Supreme Court continues to shift religious liberty landscape
This Supreme Court is reshaping religious liberty without deference to principles that have protected it for decades.
The U.S. Supreme Court’s term that ended in June has been described as one of the most consequential in history. Decisions immediately affected abortion access, gun regulation and environmental protections. The Court also decided two important cases that reflect an ongoing shift in church-state law. Because the cases implicate two broad areas — government funding and religious expression — the decisions will likely have an impact far beyond the settings in which they arose.
First, in Carson v. Makin, the Court held that the state of Maine could not exclude religious schools from a tuition assistance program that allowed a state-funded education through private schools for the most rural districts. One of the state’s criteria for participating private schools was that they are nonsectarian, which is consistent with the state’s public school standards. Some parents sued seeking state funding to send their children to private, religious schools.
Though the Supreme Court previously upheld a state-funded voucher program that was intended to give parents a broad range of school choices including religious schools in Zelman v. Simmons-Harris (2002), none of the justices suggested that states were required to include religious education.
The Carson decision, however, follows a recent line of cases rejecting “no establishment” principles and holding that the Free Exercise Clause prohibits discrimination against religious institutions in government funding programs. In both Trinity Lutheran v. Comer (2017) and Espinoza v. Montana (2020), the Court rejected state efforts to avoid funding religion. Despite state constitutions that prohibited tax support for religious institutions, the Court held that the states could not exclude entities based on their religious status. In Carson, the Court went further, striking an exclusion that was more clearly geared to avoid state funding of an explicitly religious use: religious education.
The decision does not require states to fund religious schools absent a program that funds other private schools. It allows more opportunities for state funding of religious institutions, reducing expectations for the separation of church and state. The decision ignores the distinctiveness of religious education that has historically justified its different treatment.
In Kennedy v. Bremerton, decided by the same 6-3 majority, the Court held that a public high school football coach had a free speech and free exercise right to pray on the 50-yard line after games, and it held that the facts did not violate the Establishment Clause. The Court’s ruling rested on a narrow set of facts after the coach had been disciplined and stopped leading religious practices with his players. The Court dismissed the contention that the coach’s prayers at midfield were a continuation of prior practices or a government endorsement of religion. Instead, the majority stated: “The contested exercise before us does not involve leading prayers with the team or before any other captive audience.”

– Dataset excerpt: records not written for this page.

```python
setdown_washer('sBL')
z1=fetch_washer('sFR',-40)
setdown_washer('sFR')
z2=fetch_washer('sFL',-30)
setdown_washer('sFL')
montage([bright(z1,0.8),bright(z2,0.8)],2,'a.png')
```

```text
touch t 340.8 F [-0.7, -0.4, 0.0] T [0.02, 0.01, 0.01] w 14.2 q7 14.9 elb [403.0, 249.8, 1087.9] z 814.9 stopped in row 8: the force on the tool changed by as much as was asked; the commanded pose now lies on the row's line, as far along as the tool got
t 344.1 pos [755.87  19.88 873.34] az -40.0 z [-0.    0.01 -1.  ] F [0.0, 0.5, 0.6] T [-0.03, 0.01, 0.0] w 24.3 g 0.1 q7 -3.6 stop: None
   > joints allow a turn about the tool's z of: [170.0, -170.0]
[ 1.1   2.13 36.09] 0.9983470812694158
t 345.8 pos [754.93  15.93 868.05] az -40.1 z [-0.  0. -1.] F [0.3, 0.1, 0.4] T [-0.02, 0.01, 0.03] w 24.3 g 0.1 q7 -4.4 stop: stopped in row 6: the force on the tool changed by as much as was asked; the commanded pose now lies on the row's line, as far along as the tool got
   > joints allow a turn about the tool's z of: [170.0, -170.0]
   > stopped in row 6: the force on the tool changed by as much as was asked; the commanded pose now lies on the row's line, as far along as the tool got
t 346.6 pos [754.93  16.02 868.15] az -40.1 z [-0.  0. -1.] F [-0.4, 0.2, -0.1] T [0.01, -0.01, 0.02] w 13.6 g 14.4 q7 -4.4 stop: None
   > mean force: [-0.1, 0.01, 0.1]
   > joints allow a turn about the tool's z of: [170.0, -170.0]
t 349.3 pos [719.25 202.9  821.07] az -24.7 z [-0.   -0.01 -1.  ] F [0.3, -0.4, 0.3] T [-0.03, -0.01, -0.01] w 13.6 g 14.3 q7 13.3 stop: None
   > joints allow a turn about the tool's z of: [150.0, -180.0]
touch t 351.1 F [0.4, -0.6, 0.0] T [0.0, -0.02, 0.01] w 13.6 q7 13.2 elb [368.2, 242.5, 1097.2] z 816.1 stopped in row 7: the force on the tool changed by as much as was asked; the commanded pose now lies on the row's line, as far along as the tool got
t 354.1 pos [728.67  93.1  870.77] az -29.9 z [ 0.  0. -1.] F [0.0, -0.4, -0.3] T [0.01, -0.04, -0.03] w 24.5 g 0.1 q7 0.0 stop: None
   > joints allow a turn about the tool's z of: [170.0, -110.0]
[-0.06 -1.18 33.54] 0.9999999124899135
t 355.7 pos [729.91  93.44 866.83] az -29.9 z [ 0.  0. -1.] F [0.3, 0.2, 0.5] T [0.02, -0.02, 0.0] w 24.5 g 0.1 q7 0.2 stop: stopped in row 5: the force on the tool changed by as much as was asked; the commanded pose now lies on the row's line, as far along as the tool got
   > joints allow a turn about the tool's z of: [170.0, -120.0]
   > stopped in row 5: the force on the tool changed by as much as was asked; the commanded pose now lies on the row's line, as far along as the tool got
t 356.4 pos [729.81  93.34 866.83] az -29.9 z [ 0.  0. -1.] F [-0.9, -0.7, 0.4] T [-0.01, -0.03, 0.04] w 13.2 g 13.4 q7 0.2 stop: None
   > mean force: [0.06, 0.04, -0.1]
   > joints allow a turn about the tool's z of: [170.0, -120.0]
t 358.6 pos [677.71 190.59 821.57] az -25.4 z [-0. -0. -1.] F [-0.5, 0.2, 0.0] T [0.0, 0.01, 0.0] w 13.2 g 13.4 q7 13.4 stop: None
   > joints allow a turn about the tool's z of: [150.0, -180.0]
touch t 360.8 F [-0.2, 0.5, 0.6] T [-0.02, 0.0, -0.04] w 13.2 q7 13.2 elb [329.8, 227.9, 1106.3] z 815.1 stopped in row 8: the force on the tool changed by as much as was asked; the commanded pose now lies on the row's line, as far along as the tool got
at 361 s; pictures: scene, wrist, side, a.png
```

Viewed on those facts alone, the decision may be explained as simply upholding a line between individual prayer that is protected by the First Amendment and government-sponsored prayer that is prohibited by the same amendment. It provides no support for official school-sponsored religious practices. Nor does it support religious exercises by school officials that expressly coerce student participation.
Yet the opinion fundamentally changes expectations about how the government will protect religious liberty. Justice Neil Gorsuch’s majority opinion didn’t discuss the important school prayer cases that have provided guidance to schools for nearly seven decades. It didn’t address the distinct roles and relative positions of influence of students and teachers that should matter in this school context, as urged in a BJC-led amicus brief in the case. Instead, the Court explicitly abandoned the long-standing Lemon test often used in Establishment Clause cases. That test from a 1971 case has helped avoid government interference in religion by requiring that government actions have a secular purpose and a primary effect that neither advances nor inhibits religion, and it requires that the government avoids becoming entangled with religion.
Leaving lower courts with little guidance (other than reference to “historical practices and understandings”), this Court is reshaping religious liberty without deference to principles that have protected it for decades. Whether its approach results in greater conflict over religion or simply more religion in government spheres seems something the Court is willing to risk.